Si de continuo metemos las narices en los libros, somos apasionados de sus páginas o incluso vemos determinadas películas, entre las razones principales se encuentra, creo, el deseo de saber cómo piensan otras personas, qué sienten, cómo superan sus dificultades, cómo les nacen los sueños y los llevan acabo: qué les pasa, también, y mucho en mi caso, cuando se van haciendo mayores. A mí escasamente me interesa el relato físico de ascensiones notorias si no va acompañado por lo que sus actores sienten, sus anhelos, su temor, el modo en cómo en su voluntad se va abriendo paso un sueño o proyecto hasta convertirse en una pasión ineludible. Una excelente escritora de libros de montaña como Bernadette McDonald, un ejemplo, sabe hablarnos del alma de los alpinistas que retrata. A esto me refiero. Cuéntanos de tus sueños y la lucha contra los demonios y el miedo, parece que le dijera el lector al autor de un libro de montaña. Y si no lo cuentas directamente, háznoslo sentir al menos con la fuerza de tu relato.

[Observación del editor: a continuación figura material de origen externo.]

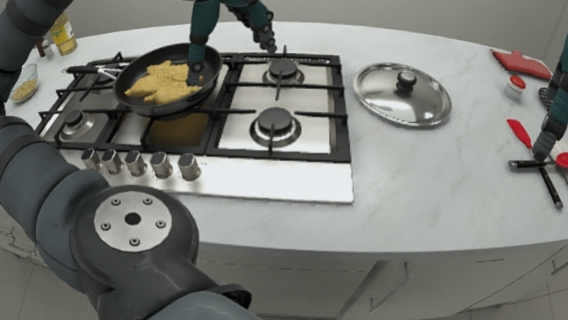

Yo quiero ser fiel lector de un libro que hable, no de subir un ochomil, sino de un libro de un amante apasionado de la montaña que asciende por las empinadas laderas de la edad de los 60, 70, 80, 90 y me cuente lo que pasa por su interior, lo que siente, cómo se las apaña con los hándicaps y los achaques, qué alegrías saca de su lenta a ascensión por esas abruptas laderas. Si además el autor de ese libro hipotético es un hombre sencillo, humilde, mejor que mejor.  Por cierto, que en este punto se me ocurre que una buena metáfora de la vida sería la de una montaña donde los años de aquélla estuvieran representados por las curvas de nivel. Empezaríamos escalando la montaña en el nivel cero y durante toda ella, tramo a tramo, iríamos ganando altura hasta la cercanía de la cima, momento este último, el definitivo, la cúspide de la vida, en que volverse y mirar con orgullo desde arriba la existencia entera. Hora de tomar aliento y decir Good bye!, Ciao!, ha sido un placer.

Ingenua y simplista imagen, lo sé, pero no está tampoco mal hacerse niño, agarrar como un párvulo un estuche de esos que usábamos en el colegio, ¿cómo era?, sí, pinturas Alpino, y empezar a garabatear aquellas montañas picudas que tanto gustábamos diseñar y que en la madurez pueden convertirse en símbolo de una atractiva ascensión. 

* * *

Terminado este post me acordé de Martínez de Pisón del que había escuchado por Carlos sobre su paso por el escenario del Covid y escribí una nota a un amigo pensando que me podría dar alguna información adicional. Desde que leí su libro El territorio del leopardo e intercambié con él un par de emails es una persona por la que profeso un especial cariño, esos sentimientos que se te imponen sin que tu razón intervenga para nada. No, no son las cosas tantas veces ni mucho menos tal como las pintaba más arriba, ese deporte de escribir y especular desde el sillón sobre la vida, más tratándose de una vida intensa, generosa y hermosa como la de Eduardo, ante cuya situación actual hablar de cumbres y similares casi puede ser indecoroso cuando nos acercamos a la otra cara de la moneda con una esposa fallecida no hace mucho y graves achaques de la edad. Le decía al amigo que no sabía por qué se me hacía un nudo en la garganta leyendo las noticias que me daba de Eduardo, que me costaba comprender íntimamente lo que sucede en el alma de la gente mayor, especialmente cuando lo sientes tan dentro de ti y las circunstancias son tan penosas.